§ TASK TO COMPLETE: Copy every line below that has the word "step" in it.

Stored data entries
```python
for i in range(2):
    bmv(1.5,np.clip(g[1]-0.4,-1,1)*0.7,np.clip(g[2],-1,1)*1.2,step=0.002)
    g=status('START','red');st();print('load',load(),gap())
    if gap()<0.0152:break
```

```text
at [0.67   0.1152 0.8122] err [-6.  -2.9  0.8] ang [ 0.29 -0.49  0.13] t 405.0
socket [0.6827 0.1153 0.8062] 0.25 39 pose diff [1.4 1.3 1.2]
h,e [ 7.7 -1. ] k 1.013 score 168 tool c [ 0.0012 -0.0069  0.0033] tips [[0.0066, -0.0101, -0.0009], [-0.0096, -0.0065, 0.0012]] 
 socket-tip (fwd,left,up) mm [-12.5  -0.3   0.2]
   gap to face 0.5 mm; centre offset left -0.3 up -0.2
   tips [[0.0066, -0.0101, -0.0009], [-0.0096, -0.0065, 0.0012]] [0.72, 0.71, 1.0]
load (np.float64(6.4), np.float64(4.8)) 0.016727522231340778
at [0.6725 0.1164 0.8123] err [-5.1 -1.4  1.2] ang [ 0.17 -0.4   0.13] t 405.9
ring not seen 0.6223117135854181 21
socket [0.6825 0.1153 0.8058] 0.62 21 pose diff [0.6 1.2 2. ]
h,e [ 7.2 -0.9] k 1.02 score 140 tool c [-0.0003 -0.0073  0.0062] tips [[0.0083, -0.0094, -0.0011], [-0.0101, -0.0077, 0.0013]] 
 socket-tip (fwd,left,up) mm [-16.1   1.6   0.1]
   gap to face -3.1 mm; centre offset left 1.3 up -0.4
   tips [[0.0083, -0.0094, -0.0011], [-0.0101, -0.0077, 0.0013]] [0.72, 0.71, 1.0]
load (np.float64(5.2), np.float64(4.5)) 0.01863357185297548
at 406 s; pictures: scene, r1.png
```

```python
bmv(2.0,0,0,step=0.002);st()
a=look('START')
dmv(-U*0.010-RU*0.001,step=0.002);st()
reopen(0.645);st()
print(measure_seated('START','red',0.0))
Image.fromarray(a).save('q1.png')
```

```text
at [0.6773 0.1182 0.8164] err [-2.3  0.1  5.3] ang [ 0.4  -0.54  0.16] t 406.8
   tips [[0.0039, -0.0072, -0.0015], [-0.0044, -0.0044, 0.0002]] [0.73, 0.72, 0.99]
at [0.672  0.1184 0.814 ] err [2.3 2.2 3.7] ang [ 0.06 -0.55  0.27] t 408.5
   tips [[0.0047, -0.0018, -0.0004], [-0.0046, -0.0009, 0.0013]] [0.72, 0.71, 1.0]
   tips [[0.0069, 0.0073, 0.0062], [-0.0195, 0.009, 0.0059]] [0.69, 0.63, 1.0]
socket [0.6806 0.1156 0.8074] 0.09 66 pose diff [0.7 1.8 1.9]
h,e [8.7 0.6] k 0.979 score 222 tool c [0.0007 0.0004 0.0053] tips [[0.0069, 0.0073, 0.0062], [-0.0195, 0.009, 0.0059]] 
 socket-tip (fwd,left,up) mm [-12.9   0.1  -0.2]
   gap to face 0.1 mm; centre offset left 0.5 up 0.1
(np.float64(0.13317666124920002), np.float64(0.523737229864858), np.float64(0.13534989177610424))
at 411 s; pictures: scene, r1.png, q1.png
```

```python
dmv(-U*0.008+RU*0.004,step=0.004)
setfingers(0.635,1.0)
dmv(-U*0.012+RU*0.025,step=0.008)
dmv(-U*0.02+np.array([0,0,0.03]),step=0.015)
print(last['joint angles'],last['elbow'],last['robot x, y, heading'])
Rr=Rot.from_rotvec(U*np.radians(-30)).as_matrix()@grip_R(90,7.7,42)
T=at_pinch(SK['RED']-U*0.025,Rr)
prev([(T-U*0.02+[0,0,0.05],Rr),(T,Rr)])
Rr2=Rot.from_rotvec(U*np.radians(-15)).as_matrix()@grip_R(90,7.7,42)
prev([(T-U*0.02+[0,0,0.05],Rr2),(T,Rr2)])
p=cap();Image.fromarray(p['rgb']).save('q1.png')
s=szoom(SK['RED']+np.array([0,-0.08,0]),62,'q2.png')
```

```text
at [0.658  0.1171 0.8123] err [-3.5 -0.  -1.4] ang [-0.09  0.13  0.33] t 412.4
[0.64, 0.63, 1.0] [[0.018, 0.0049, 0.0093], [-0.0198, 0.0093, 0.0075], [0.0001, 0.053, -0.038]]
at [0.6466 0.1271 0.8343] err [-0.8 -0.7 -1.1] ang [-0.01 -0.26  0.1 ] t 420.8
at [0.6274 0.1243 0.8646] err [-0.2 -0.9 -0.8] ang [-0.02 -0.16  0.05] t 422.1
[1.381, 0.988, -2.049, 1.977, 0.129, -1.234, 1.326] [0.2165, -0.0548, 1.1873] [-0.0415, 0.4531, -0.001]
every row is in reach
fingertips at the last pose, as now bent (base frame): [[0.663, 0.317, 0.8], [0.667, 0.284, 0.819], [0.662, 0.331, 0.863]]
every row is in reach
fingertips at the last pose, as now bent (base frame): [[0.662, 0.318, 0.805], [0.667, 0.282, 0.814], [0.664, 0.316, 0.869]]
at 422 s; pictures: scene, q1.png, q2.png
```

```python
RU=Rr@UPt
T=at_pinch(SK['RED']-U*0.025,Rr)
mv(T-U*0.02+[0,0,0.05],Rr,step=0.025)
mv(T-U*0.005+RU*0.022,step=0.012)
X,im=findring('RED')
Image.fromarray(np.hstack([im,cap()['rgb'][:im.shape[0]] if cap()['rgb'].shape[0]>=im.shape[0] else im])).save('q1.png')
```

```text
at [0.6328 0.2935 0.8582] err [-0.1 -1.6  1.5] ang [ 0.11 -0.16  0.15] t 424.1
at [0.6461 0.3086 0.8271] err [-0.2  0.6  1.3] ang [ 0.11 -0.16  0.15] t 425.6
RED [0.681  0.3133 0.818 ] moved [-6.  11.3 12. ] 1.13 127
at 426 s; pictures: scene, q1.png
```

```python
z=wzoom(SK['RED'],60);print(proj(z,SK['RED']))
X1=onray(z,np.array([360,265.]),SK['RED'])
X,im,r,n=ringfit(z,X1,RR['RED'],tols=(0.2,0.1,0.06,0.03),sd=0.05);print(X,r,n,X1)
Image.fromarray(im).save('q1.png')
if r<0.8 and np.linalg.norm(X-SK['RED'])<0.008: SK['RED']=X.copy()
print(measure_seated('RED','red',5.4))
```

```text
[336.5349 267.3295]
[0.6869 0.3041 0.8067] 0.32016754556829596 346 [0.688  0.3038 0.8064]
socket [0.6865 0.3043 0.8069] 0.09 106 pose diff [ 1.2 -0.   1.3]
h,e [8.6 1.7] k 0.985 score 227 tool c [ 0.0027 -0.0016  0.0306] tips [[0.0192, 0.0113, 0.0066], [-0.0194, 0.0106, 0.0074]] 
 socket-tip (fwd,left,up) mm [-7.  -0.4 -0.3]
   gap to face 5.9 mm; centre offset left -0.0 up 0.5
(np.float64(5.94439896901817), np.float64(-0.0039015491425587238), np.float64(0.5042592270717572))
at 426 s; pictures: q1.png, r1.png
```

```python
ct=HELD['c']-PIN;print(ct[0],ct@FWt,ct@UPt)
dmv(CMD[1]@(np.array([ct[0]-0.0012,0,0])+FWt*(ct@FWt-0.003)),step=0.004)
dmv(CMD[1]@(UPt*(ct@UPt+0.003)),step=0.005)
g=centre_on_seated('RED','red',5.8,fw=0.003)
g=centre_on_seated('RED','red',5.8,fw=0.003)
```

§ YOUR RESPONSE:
    bmv(1.5,np.clip(g[1]-0.4,-1,1)*0.7,np.clip(g[2],-1,1)*1.2,step=0.002)
bmv(2.0,0,0,step=0.002);st()
dmv(-U*0.010-RU*0.001,step=0.002);st()
dmv(-U*0.008+RU*0.004,step=0.004)
dmv(-U*0.012+RU*0.025,step=0.008)
dmv(-U*0.02+np.array([0,0,0.03]),step=0.015)
mv(T-U*0.02+[0,0,0.05],Rr,step=0.025)
mv(T-U*0.005+RU*0.022,step=0.012)
dmv(CMD[1]@(np.array([ct[0]-0.0012,0,0])+FWt*(ct@FWt-0.003)),step=0.004)
dmv(CMD[1]@(UPt*(ct@UPt+0.003)),step=0.005)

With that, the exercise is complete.